Overeenkomst: onderhavige overeenkomst, inclusief
alle Bijlagen.
2. Bijlage: aanhangsel behorend bij de Overeenkomst.
3. Afval: afvalstoffen, zoals omschreven in de
door LMS gesloten overeenkomsten met AVR, afkomstig uit de gemeenten die
deelnemen in LMS.
4. Overlaadstation: de door Delft geëxploiteerde inrichting ten
behoeve van de overslag van Afval;.
5. AVR: de naamloze vennootschap
Afvalverwerking Rijnmond gevestigd aan de Prof.

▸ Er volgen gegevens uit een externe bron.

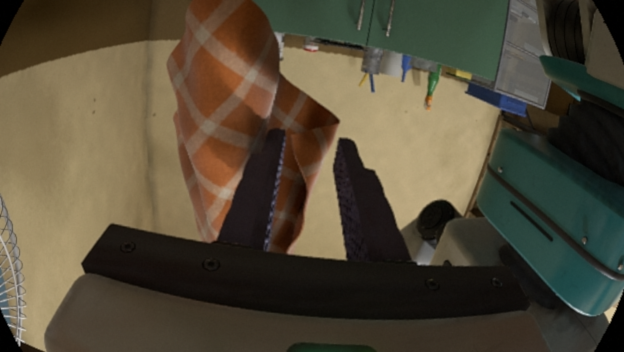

Gerbrandyweg 10 te
Rotterdam-Botlek.
6. NEA: Nederlands centrum voor onderzoek,
advisering en onderwijs op het gebied van verkeer en vervoer te Rijswijk.
Artikel 2,
Voorwerp van de Overeenkomst
1. LMS draagt aan
Delft op, gelijk Delft van LMS aanneemt, de overslag van Afval en de zorg voor
het transport van Afval vanaf het Overlaadstation naar AVR.
2. Partijen gaan uit
van een hoeveelheid van circa 11.700
ton Afval per jaar (prognose 2000 ), zijnde circa 7.100 ton brandbaar
afval en 4.600 ton Groente-, Fruit- en Tuinafval.
Artikel 3, duur van
de Overeenkomst
1. De Overeenkomst gaat in op de datum van ingebruikname van
het Overlaadstation en eindigt op 31 december 2009.
2.
De Overeenkomst wordt na het einde van de in lid 1 genoemde periode telkens
stilzwijgend voor de duur van één jaar verlengd, tenzij de Overeenkomst
tussentijds wordt opgezegd bij aangetekend schrijven, met inachtneming van een
termijn van één jaar voor de expiratiedatum.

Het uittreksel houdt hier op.